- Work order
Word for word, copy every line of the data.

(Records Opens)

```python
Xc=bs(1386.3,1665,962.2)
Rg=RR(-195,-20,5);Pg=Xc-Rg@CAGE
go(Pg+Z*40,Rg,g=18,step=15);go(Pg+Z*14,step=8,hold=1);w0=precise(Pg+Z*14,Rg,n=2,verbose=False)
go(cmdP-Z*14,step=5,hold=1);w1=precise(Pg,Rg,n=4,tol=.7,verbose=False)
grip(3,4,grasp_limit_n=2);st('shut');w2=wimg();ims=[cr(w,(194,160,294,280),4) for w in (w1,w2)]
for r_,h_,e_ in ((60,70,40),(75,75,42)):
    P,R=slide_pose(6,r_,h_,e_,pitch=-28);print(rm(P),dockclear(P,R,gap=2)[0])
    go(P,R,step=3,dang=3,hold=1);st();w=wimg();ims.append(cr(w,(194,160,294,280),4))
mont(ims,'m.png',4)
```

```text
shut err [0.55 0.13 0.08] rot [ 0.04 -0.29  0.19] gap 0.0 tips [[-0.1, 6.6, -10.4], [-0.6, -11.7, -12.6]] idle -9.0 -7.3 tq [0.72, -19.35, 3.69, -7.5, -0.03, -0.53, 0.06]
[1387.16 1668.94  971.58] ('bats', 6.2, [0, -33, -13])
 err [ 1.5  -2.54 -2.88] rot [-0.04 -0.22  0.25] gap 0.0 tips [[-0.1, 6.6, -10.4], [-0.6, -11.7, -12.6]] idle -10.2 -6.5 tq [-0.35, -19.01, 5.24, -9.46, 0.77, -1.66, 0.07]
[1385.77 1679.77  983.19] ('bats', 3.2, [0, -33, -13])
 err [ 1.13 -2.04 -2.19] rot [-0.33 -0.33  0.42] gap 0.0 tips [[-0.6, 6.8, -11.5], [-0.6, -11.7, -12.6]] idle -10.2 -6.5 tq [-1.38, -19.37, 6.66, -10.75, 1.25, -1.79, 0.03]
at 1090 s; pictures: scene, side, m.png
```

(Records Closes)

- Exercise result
```python
Xc=bs(1386.3,1665,962.2)
Rg=RR(-195,-20,5);Pg=Xc-Rg@CAGE
go(Pg+Z*40,Rg,g=18,step=15);go(Pg+Z*14,step=8,hold=1);w0=precise(Pg+Z*14,Rg,n=2,verbose=False)
go(cmdP-Z*14,step=5,hold=1);w1=precise(Pg,Rg,n=4,tol=.7,verbose=False)
grip(3,4,grasp_limit_n=2);st('shut');w2=wimg();ims=[cr(w,(194,160,294,280),4) for w in (w1,w2)]
for r_,h_,e_ in ((60,70,40),(75,75,42)):
    P,R=slide_pose(6,r_,h_,e_,pitch=-28);print(rm(P),dockclear(P,R,gap=2)[0])
    go(P,R,step=3,dang=3,hold=1);st();w=wimg();ims.append(cr(w,(194,160,294,280),4))
mont(ims,'m.png',4)
```

```text
shut err [0.55 0.13 0.08] rot [ 0.04 -0.29  0.19] gap 0.0 tips [[-0.1, 6.6, -10.4], [-0.6, -11.7, -12.6]] idle -9.0 -7.3 tq [0.72, -19.35, 3.69, -7.5, -0.03, -0.53, 0.06]
[1387.16 1668.94  971.58] ('bats', 6.2, [0, -33, -13])
 err [ 1.5  -2.54 -2.88] rot [-0.04 -0.22  0.25] gap 0.0 tips [[-0.1, 6.6, -10.4], [-0.6, -11.7, -12.6]] idle -10.2 -6.5 tq [-0.35, -19.01, 5.24, -9.46, 0.77, -1.66, 0.07]
[1385.77 1679.77  983.19] ('bats', 3.2, [0, -33, -13])
 err [ 1.13 -2.04 -2.19] rot [-0.33 -0.33  0.42] gap 0.0 tips [[-0.6, 6.8, -11.5], [-0.6, -11.7, -12.6]] idle -10.2 -6.5 tq [-1.38, -19.37, 6.66, -10.75, 1.25, -1.79, 0.03]
at 1090 s; pictures: scene, side, m.png
```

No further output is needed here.